Question

Reduce the degree of the form ${{63}^{\text{o}}}14'51''$ into centesimal measure.

Answer 1

Hint: We will apply the formula used for defining the relationship between degrees and grades. The formula is given by ${{90}^{\text{o}}}={{100}^{g}}$. Here $^{\text{o}}$ is called the degree and g is called grades.

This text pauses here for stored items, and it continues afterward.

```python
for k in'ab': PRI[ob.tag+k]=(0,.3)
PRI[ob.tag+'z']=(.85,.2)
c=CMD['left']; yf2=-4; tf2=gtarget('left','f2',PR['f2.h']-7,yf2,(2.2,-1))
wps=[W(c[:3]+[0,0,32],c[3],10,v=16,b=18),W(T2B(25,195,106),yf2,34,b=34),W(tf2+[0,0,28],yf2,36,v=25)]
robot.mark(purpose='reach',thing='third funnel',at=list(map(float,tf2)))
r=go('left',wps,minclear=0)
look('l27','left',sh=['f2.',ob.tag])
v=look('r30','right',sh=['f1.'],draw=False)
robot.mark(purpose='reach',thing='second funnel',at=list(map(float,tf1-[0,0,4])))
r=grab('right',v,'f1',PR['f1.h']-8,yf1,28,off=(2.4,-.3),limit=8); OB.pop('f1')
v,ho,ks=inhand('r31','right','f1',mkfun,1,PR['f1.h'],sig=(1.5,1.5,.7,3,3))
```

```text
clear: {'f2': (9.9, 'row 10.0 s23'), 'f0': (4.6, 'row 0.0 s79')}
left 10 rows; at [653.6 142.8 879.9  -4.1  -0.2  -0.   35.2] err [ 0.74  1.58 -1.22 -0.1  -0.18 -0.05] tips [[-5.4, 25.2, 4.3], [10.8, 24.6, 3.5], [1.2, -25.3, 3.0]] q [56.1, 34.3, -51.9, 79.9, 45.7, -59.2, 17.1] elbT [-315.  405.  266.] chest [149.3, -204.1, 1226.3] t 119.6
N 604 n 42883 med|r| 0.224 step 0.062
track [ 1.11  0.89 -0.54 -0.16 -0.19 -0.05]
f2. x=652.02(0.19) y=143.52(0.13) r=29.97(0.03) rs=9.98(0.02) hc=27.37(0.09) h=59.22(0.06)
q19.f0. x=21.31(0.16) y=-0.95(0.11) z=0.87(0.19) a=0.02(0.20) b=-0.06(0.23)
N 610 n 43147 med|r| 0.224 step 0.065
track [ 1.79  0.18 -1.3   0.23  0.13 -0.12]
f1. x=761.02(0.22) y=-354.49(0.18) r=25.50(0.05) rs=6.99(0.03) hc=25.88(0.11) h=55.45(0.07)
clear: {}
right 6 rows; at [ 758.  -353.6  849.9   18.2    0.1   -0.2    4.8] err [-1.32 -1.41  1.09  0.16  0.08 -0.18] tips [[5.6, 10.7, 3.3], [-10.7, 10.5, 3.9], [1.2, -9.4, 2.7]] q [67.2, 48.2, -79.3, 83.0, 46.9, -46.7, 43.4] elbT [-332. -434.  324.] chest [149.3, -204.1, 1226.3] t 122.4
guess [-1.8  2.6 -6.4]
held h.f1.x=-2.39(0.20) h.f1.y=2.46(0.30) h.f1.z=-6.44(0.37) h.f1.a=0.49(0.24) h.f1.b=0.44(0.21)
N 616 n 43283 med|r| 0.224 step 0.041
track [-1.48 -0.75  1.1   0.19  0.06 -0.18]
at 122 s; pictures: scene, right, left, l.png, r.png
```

We will apply the concept of degree, minutes and seconds which have numerical form as ${{\left( 1 \right)}^{\text{o}}}=60'$ or $\left( 1 \right)'={{\left( \dfrac{1}{60} \right)}^{\text{o}}}$ and ${{\left( 1 \right)}^{\text{o}}}={{\left( \dfrac{1}{3600} \right)}^{\text{o}}}$.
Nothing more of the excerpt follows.